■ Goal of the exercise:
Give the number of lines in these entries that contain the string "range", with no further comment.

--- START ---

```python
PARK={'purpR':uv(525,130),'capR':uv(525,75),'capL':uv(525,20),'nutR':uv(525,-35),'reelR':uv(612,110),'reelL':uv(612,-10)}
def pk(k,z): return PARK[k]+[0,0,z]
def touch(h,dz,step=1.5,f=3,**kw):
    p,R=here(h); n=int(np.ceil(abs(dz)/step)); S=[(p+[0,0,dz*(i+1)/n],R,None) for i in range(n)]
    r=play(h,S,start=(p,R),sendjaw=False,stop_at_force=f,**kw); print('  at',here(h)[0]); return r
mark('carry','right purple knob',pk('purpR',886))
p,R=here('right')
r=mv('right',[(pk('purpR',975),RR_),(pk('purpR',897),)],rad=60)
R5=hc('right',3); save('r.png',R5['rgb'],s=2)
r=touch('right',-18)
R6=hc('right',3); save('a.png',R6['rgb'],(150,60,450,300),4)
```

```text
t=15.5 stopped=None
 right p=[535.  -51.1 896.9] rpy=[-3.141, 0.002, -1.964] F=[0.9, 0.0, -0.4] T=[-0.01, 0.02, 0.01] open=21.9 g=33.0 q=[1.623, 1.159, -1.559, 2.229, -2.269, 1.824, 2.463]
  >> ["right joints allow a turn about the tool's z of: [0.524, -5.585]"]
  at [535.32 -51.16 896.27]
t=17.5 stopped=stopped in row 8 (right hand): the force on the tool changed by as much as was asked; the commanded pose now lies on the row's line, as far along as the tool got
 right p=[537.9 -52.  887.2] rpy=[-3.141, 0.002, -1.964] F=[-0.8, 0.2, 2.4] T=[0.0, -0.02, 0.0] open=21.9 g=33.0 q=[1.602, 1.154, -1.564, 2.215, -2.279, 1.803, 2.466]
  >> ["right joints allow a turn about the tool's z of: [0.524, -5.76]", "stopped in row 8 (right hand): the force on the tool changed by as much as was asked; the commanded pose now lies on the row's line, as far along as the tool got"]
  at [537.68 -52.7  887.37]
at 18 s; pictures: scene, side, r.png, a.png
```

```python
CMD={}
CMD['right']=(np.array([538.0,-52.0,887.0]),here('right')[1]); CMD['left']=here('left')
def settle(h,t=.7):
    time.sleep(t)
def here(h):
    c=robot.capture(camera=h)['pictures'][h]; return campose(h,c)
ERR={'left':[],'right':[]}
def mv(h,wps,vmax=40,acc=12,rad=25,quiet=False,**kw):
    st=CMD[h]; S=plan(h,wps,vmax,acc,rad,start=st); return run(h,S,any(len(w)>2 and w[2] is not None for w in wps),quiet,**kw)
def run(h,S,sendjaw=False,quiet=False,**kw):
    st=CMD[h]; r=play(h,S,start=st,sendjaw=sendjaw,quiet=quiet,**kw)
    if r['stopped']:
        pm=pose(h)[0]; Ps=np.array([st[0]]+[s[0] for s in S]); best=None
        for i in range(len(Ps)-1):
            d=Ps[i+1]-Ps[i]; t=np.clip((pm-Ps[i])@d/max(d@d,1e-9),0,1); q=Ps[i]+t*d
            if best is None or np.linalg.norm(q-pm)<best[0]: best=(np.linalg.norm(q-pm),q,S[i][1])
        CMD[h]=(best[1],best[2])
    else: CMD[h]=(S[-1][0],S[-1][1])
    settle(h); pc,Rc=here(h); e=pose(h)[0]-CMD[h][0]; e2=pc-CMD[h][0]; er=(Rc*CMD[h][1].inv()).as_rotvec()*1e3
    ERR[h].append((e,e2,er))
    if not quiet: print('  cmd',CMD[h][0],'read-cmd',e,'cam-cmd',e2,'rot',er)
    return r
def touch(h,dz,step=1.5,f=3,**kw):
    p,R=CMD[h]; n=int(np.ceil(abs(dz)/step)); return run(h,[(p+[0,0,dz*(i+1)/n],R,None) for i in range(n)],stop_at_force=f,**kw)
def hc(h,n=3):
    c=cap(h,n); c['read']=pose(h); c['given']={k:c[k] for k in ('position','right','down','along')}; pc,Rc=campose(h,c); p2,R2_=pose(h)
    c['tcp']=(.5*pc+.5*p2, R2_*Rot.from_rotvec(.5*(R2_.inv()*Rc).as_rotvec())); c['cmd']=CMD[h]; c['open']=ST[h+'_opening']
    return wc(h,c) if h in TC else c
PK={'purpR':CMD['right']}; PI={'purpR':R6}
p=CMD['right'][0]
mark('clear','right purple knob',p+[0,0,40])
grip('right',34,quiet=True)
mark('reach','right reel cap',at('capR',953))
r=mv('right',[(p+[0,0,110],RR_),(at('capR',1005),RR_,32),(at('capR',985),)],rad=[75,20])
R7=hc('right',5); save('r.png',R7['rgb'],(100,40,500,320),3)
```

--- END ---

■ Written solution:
3